1-1-10 自殺未遂?真相は?

 今回の髪のこともあるので、先にいろいろ教えておいた方が良いかな。


「後々驚かないように、先に他にもあるレベルアップ時の身体変化を教えておくね。まず、無駄毛がなくなる。腕や足、脇や陰毛なんかが男女ともつるつるになる。無駄毛って言われるくらいだから、無駄な物としてこっちの世界では排除されたのかもしれない。まつ毛や鼻毛、髪の毛はちゃんと残ってるしね。本来毛穴が詰まらないために毛が生えていて伸びるものなんだけど、その辺のことは分からない。髭は希望すれば生えるのかな? それと個人香ってのがあって、指紋のように皆、匂いが違うそうだ。性格によって良い匂いがしたり、悪臭になったりするらしい。
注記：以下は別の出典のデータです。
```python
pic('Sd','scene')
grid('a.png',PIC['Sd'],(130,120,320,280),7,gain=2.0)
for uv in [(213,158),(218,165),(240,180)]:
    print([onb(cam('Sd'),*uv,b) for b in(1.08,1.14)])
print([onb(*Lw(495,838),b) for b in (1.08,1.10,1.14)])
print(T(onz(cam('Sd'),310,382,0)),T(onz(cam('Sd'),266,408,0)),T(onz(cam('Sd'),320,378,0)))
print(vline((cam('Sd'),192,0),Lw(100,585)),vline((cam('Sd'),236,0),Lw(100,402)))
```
菜奈ちょっと来てみろ……おお! 菜奈はめちゃくちゃ良い匂いがする! なんだこれ! ずっと嗅いでいたい!」


「エッ、ウソ。菜奈ちゃん私にも匂わせて! ホントだ、凄く良い匂い!」


 菜奈は皆にクンカクンカされてむちゃくちゃ恥ずかしそうにしていた。ある程度菜奈を嗅いで満足したみんなは次の獲物をロックオンして見ている。未来ちゃんは匂いを嗅がれるのはやはり恥ずかしいのか、後ずさりしてるが逃げられないと判断したのか目を閉じて顔を赤らめ為すがままになった。


 どれどれ俺もちょっとだけ……おお! やはり良い匂いだ!

 すぐに菜奈と城崎さんに見つかり引き剥がされたが、凄く良い匂いだった!


「兄様! 乙女の香りを許可なく嗅ぐのは万死に値します!」


「ウッ……俺だって気になるんだ。少しぐらい良いじゃん! 減るもんじゃなし」

「減るもんじゃないからオッパイ見せろと言ってる変態どもと同じ発想ね」


 城崎さんにまで怒られた。


「そういう兄様はどんな匂いなのですか?」

「自分じゃさっぱり分からない。臭くはないよな?」


「ふふふ、どれどれ。兄様の匂いクンカクンカ、ハァハァ……ふーったまらん! シトラス系の爽やかな香りです! ずっと嗅いでたい良い匂いです!」


「ん! 私も嗅ぐ!」


 わらわらと集まってきて、俺の匂いを嗅ぎまわっている。

 めちゃくちゃ恥ずかしいし、もともと持っている俺たちの世界の女の子の香りが漂ってきて、ちょっとドキドキしてしまった。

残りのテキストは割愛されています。